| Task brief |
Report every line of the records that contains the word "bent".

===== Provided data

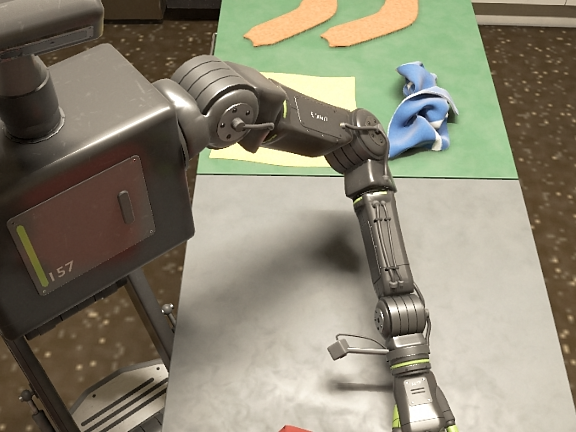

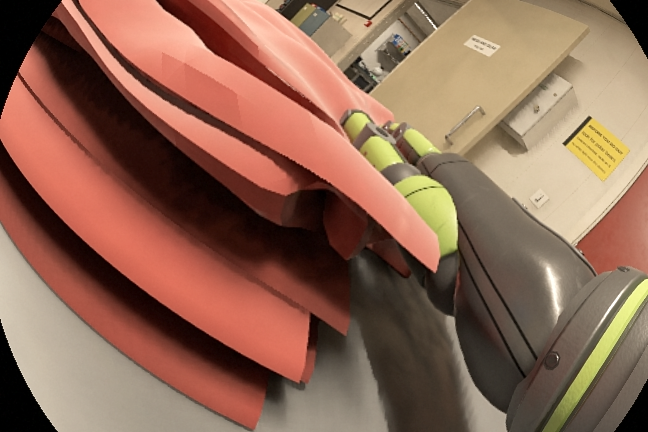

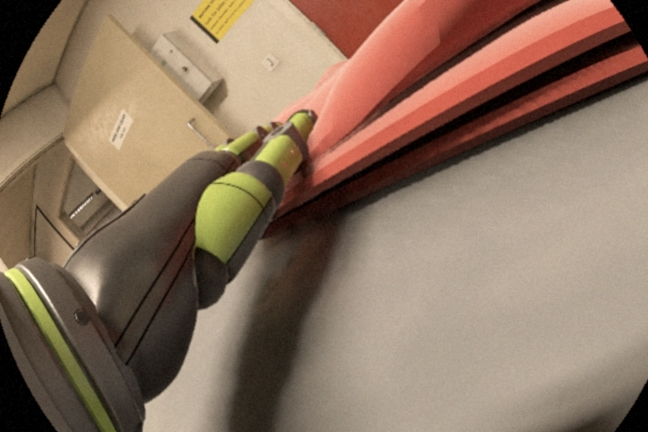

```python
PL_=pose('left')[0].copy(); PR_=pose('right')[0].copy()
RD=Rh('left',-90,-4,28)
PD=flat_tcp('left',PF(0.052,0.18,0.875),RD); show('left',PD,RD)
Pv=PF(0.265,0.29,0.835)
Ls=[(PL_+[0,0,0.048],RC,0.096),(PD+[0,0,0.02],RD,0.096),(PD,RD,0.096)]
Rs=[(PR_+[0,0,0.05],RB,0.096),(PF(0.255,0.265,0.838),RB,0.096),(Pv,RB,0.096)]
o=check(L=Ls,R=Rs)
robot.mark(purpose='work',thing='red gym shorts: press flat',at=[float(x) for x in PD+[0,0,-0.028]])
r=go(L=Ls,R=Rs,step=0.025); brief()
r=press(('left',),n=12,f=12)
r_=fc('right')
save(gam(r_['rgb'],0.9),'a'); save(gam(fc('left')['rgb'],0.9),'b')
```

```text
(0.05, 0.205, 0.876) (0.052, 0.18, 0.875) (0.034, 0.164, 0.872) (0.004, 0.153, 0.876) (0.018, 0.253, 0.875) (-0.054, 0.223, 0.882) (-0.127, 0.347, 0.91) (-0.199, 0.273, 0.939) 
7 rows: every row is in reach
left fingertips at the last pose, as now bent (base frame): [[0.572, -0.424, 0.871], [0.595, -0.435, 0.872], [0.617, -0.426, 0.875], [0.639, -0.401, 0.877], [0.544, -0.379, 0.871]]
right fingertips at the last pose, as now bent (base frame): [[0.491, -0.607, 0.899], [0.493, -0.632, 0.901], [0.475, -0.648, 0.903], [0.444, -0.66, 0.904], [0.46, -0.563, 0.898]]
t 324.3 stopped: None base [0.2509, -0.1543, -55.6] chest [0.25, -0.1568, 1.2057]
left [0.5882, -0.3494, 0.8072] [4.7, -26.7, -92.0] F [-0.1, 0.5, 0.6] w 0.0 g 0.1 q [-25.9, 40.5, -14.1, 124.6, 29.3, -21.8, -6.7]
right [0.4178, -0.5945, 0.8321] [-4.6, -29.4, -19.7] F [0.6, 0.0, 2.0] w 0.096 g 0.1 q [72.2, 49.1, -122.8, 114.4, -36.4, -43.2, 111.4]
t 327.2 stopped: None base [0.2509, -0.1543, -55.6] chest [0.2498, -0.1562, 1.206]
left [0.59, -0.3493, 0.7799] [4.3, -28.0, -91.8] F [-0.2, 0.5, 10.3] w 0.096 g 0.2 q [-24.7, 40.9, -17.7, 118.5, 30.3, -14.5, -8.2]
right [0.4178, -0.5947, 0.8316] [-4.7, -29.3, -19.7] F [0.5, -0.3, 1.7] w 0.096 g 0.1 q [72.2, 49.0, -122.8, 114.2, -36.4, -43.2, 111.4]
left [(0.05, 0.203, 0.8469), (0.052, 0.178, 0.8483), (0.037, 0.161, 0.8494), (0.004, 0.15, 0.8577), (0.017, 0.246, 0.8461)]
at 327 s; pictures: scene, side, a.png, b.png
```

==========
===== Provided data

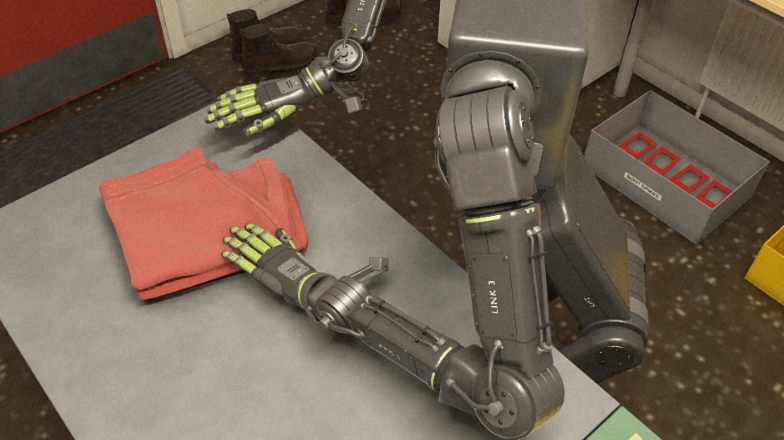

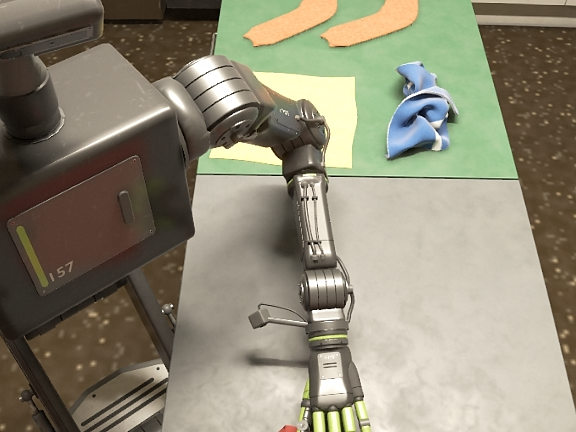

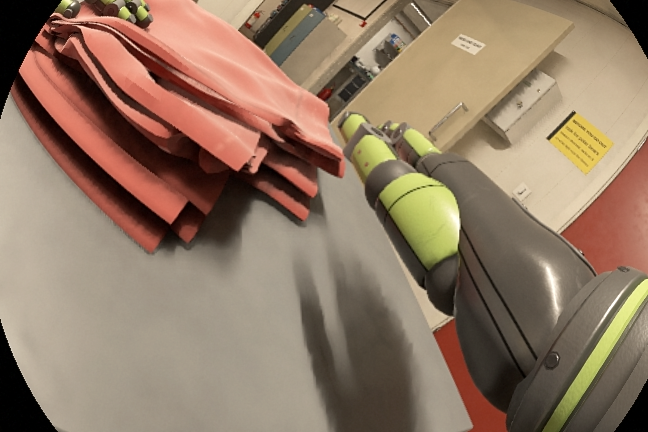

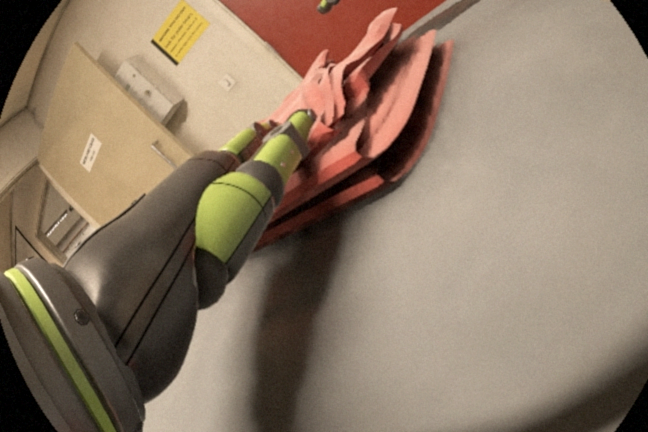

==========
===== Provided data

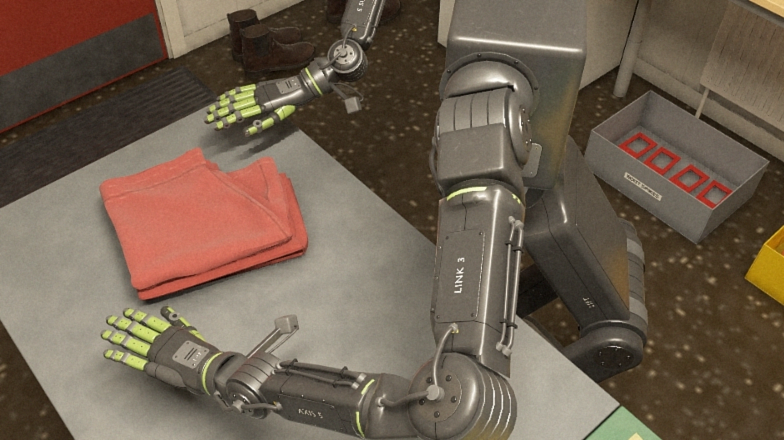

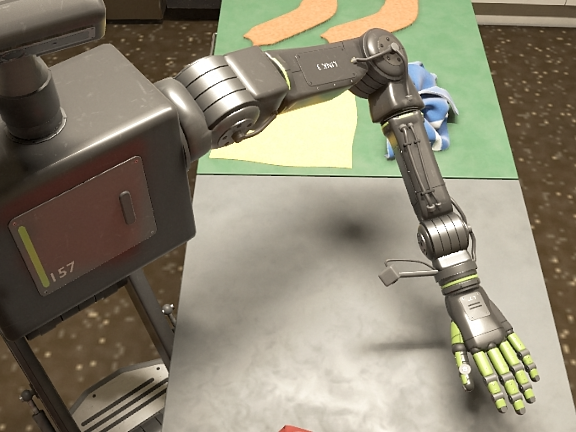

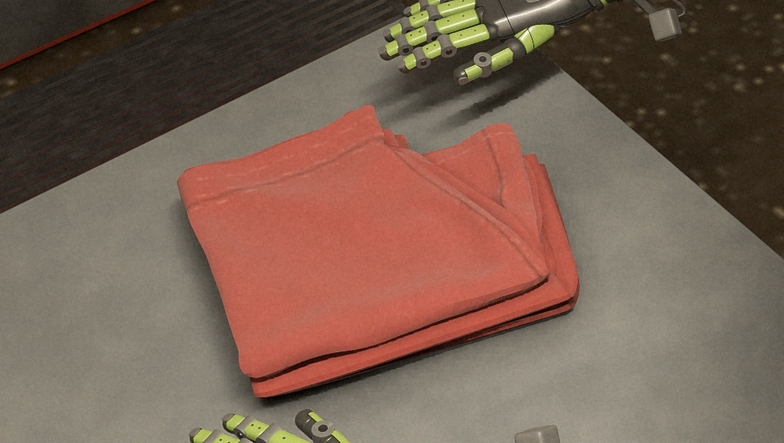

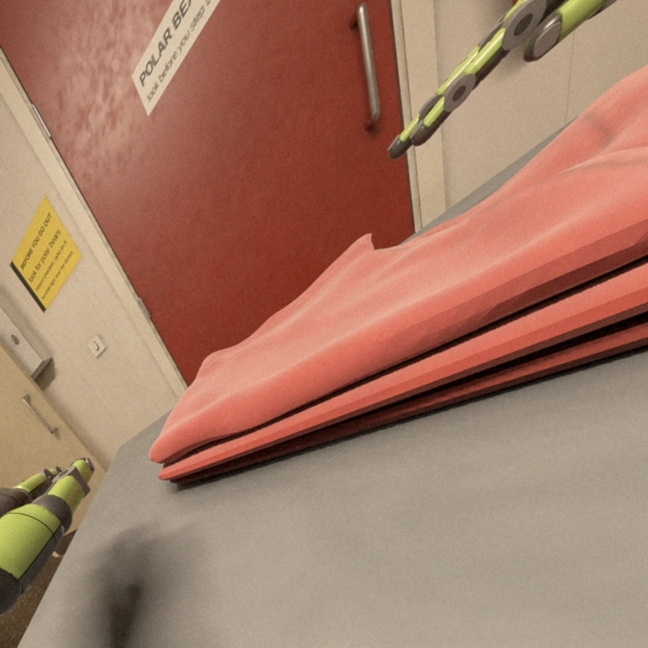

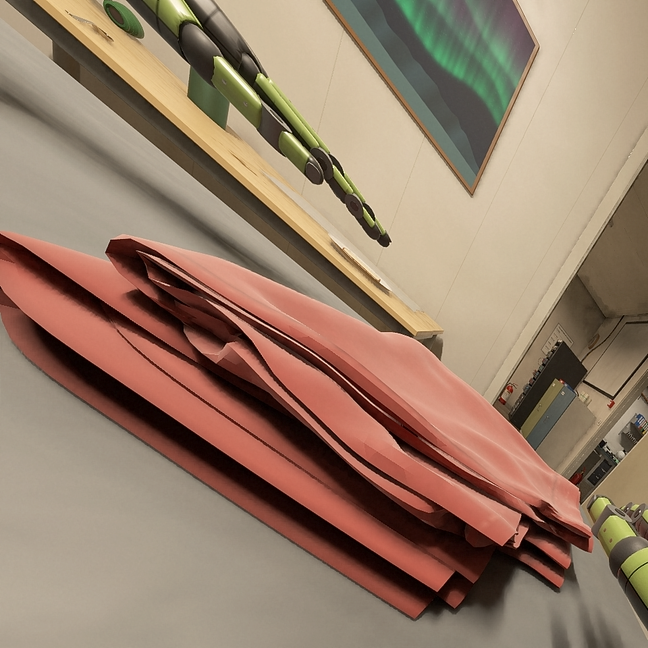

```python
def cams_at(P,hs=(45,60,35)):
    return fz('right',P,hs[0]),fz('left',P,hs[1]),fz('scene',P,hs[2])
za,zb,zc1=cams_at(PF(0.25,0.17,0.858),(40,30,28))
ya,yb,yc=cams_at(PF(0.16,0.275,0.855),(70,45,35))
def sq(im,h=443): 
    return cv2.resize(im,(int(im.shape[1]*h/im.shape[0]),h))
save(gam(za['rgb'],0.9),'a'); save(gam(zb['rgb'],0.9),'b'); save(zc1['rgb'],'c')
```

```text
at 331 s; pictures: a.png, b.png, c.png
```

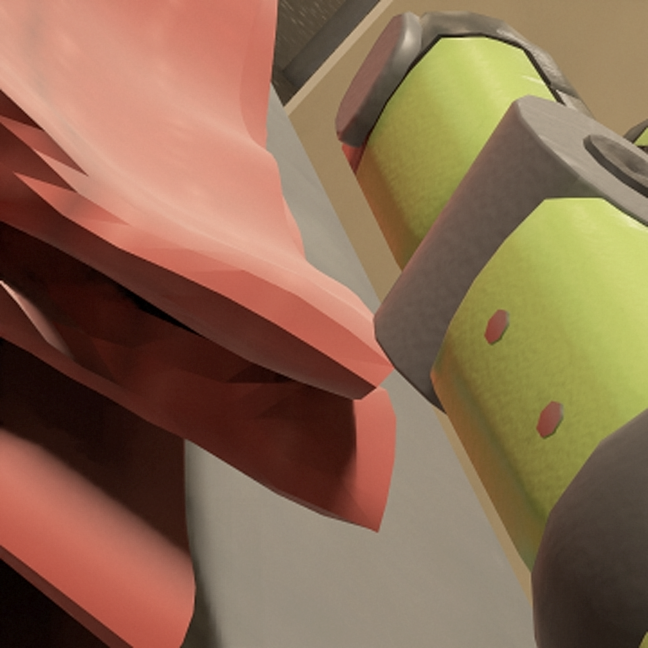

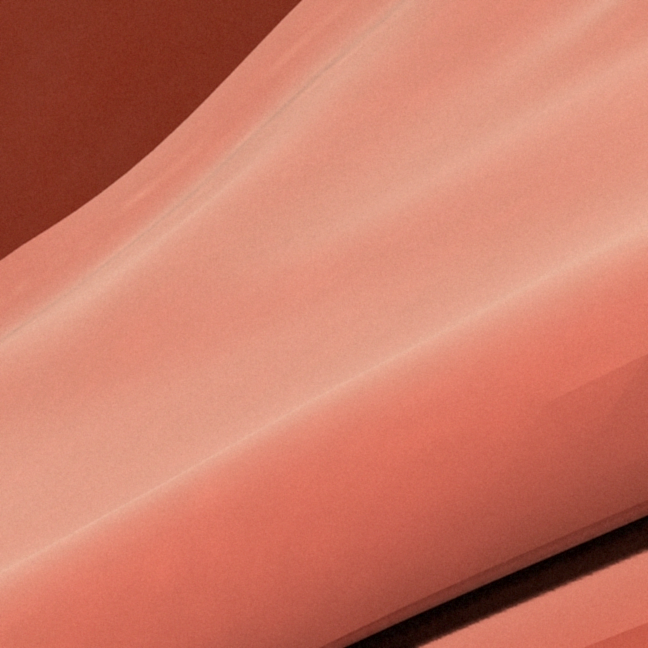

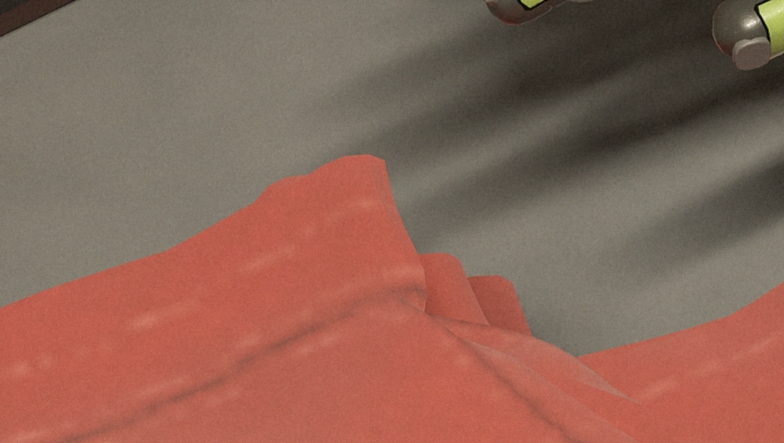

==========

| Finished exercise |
left fingertips at the last pose, as now bent (base frame): [[0.572, -0.424, 0.871], [0.595, -0.435, 0.872], [0.617, -0.426, 0.875], [0.639, -0.401, 0.877], [0.544, -0.379, 0.871]]
right fingertips at the last pose, as now bent (base frame): [[0.491, -0.607, 0.899], [0.493, -0.632, 0.901], [0.475, -0.648, 0.903], [0.444, -0.66, 0.904], [0.46, -0.563, 0.898]]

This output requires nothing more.